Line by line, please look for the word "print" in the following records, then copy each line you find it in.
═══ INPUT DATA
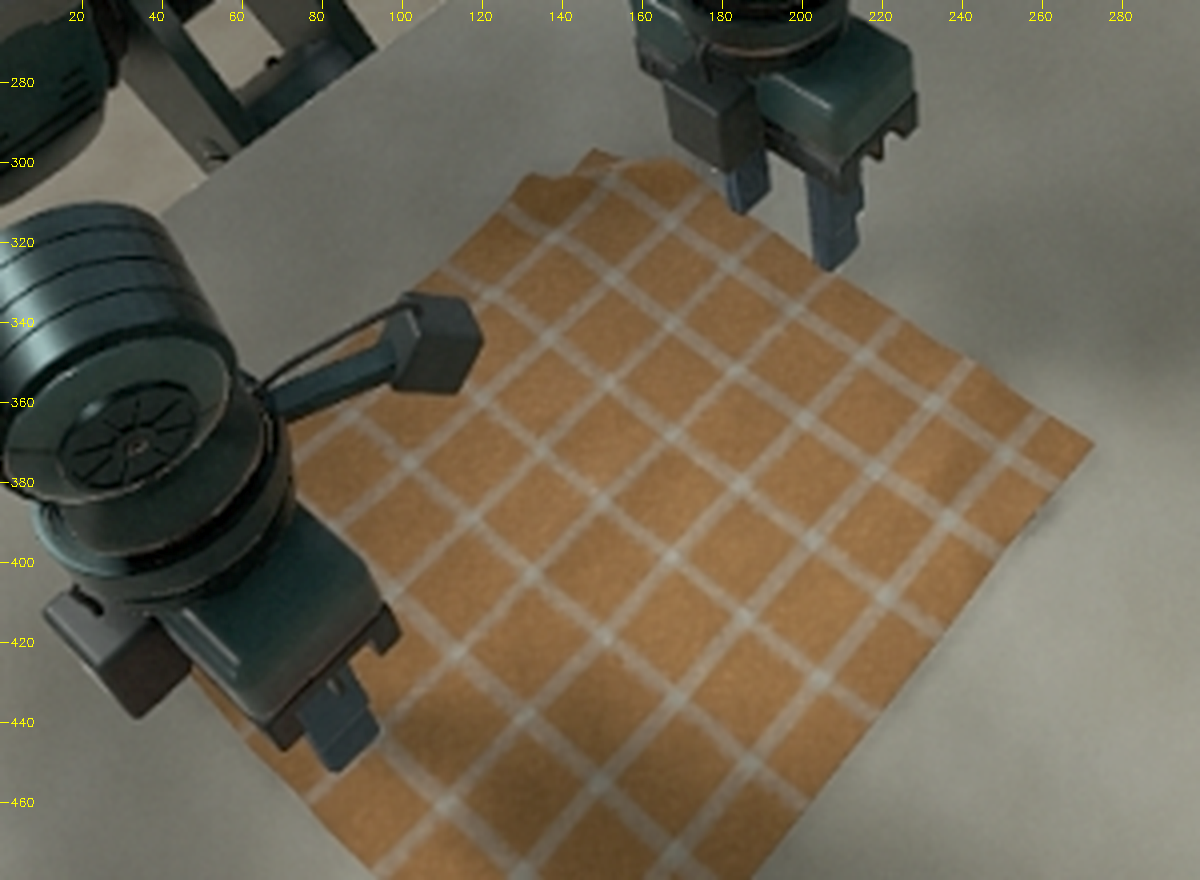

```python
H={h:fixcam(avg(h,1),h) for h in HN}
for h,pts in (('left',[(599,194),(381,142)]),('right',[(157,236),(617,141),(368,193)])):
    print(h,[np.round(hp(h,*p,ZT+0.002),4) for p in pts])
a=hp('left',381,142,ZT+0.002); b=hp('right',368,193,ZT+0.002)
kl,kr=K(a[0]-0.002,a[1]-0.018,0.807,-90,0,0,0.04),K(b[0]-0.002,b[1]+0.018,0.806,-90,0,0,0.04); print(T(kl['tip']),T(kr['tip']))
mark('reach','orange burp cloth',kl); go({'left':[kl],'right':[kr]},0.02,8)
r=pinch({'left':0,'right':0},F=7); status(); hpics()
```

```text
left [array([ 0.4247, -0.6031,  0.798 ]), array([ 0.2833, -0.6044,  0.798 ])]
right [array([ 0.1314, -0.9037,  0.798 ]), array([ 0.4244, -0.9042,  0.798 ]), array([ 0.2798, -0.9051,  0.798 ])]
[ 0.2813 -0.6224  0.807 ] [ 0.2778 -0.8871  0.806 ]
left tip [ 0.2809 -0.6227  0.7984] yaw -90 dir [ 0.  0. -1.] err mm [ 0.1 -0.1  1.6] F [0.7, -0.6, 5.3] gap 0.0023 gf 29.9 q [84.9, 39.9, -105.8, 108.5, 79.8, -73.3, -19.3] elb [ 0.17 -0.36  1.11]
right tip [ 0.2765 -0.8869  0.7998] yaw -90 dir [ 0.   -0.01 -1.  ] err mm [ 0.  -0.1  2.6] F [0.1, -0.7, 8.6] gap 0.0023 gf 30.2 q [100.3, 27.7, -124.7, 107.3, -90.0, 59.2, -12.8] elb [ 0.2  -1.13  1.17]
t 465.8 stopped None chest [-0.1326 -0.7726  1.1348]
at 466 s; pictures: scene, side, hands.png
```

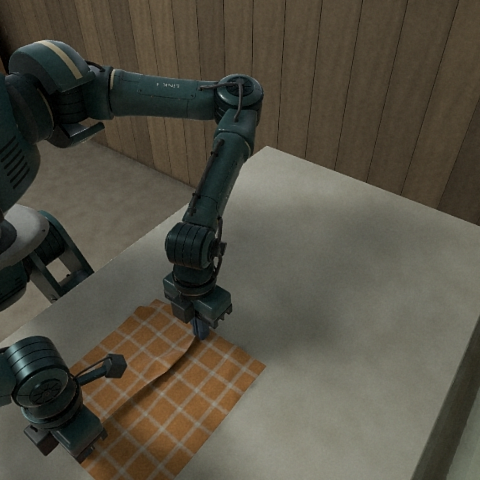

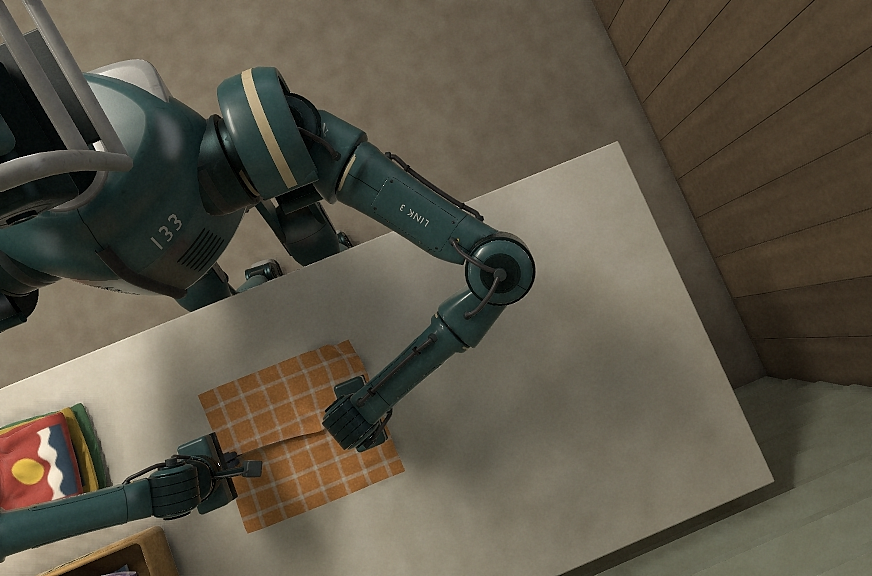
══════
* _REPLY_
    print(h,[np.round(hp(h,*p,ZT+0.002),4) for p in pts])
kl,kr=K(a[0]-0.002,a[1]-0.018,0.807,-90,0,0,0.04),K(b[0]-0.002,b[1]+0.018,0.806,-90,0,0,0.04); print(T(kl['tip']),T(kr['tip']))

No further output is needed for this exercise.